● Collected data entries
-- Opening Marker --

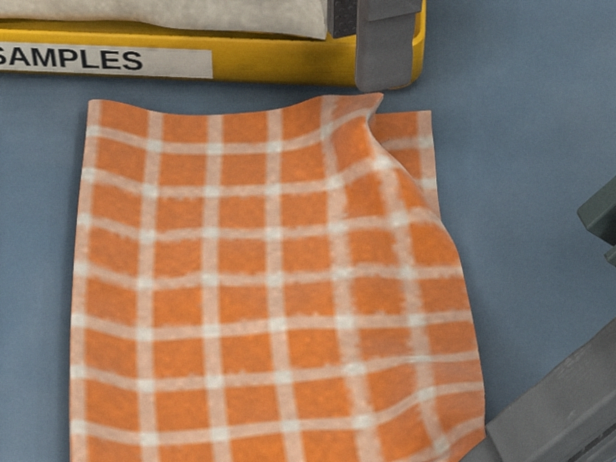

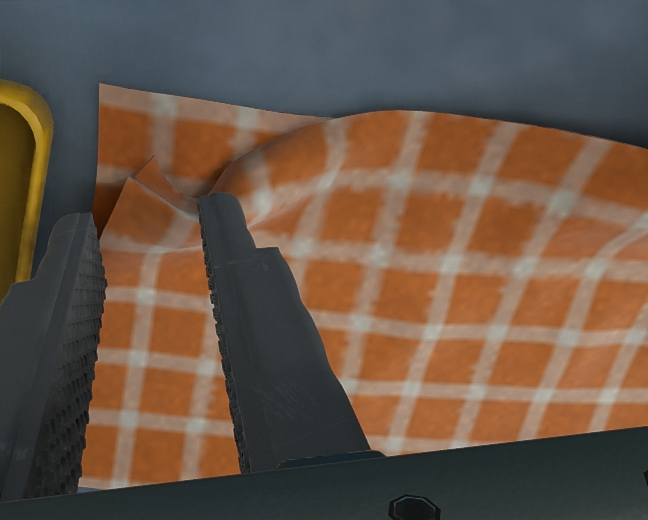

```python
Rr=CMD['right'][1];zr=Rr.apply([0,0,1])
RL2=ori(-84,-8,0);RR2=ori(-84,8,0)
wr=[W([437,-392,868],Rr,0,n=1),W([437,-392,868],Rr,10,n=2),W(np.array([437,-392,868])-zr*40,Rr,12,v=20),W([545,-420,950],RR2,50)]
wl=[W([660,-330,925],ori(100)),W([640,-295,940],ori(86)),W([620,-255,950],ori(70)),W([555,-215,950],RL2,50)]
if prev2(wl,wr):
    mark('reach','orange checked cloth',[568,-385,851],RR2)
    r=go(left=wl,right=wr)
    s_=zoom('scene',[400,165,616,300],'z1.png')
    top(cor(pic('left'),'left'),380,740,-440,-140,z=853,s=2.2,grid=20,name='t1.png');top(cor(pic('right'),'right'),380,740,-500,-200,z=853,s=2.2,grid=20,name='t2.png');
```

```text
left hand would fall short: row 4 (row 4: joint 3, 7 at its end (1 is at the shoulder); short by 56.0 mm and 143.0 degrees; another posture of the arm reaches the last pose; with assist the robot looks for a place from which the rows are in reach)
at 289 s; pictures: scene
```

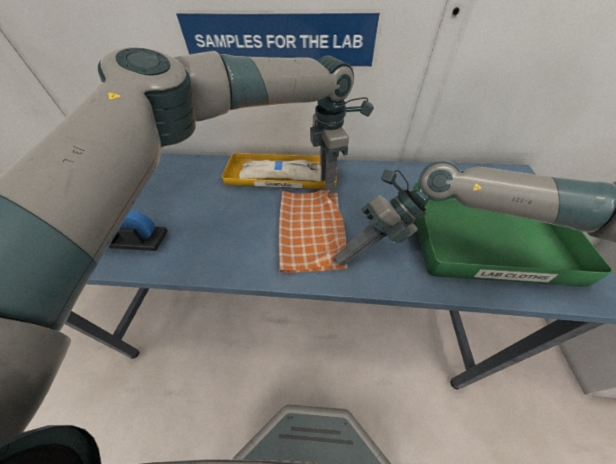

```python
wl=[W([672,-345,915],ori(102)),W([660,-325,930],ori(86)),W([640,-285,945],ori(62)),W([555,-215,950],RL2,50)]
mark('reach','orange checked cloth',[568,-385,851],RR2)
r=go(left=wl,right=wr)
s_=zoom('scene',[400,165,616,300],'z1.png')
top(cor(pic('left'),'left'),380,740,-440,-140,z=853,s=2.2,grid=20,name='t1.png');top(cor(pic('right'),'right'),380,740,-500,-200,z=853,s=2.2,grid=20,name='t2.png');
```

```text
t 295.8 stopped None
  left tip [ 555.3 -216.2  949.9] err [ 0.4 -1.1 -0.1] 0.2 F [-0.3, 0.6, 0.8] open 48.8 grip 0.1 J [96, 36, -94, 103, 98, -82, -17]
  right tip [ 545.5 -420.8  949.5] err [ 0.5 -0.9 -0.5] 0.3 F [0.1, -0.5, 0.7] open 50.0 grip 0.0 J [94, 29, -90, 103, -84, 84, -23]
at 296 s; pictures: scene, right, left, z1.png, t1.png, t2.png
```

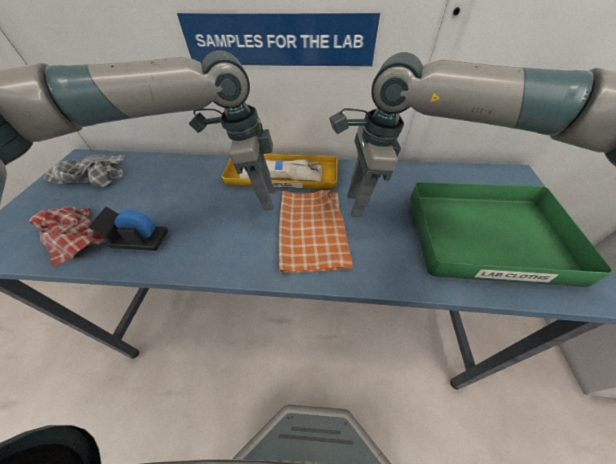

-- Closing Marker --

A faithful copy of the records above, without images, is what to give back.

```python
Rr=CMD['right'][1];zr=Rr.apply([0,0,1])
RL2=ori(-84,-8,0);RR2=ori(-84,8,0)
wr=[W([437,-392,868],Rr,0,n=1),W([437,-392,868],Rr,10,n=2),W(np.array([437,-392,868])-zr*40,Rr,12,v=20),W([545,-420,950],RR2,50)]
wl=[W([660,-330,925],ori(100)),W([640,-295,940],ori(86)),W([620,-255,950],ori(70)),W([555,-215,950],RL2,50)]
if prev2(wl,wr):
    mark('reach','orange checked cloth',[568,-385,851],RR2)
    r=go(left=wl,right=wr)
    s_=zoom('scene',[400,165,616,300],'z1.png')
    top(cor(pic('left'),'left'),380,740,-440,-140,z=853,s=2.2,grid=20,name='t1.png');top(cor(pic('right'),'right'),380,740,-500,-200,z=853,s=2.2,grid=20,name='t2.png');
```

```text
left hand would fall short: row 4 (row 4: joint 3, 7 at its end (1 is at the shoulder); short by 56.0 mm and 143.0 degrees; another posture of the arm reaches the last pose; with assist the robot looks for a place from which the rows are in reach)
at 289 s; pictures: scene
```


```python
wl=[W([672,-345,915],ori(102)),W([660,-325,930],ori(86)),W([640,-285,945],ori(62)),W([555,-215,950],RL2,50)]
mark('reach','orange checked cloth',[568,-385,851],RR2)
r=go(left=wl,right=wr)
s_=zoom('scene',[400,165,616,300],'z1.png')
top(cor(pic('left'),'left'),380,740,-440,-140,z=853,s=2.2,grid=20,name='t1.png');top(cor(pic('right'),'right'),380,740,-500,-200,z=853,s=2.2,grid=20,name='t2.png');
```

```text
t 295.8 stopped None
  left tip [ 555.3 -216.2  949.9] err [ 0.4 -1.1 -0.1] 0.2 F [-0.3, 0.6, 0.8] open 48.8 grip 0.1 J [96, 36, -94, 103, 98, -82, -17]
  right tip [ 545.5 -420.8  949.5] err [ 0.5 -0.9 -0.5] 0.3 F [0.1, -0.5, 0.7] open 50.0 grip 0.0 J [94, 29, -90, 103, -84, 84, -23]
at 296 s; pictures: scene, right, left, z1.png, t1.png, t2.png
```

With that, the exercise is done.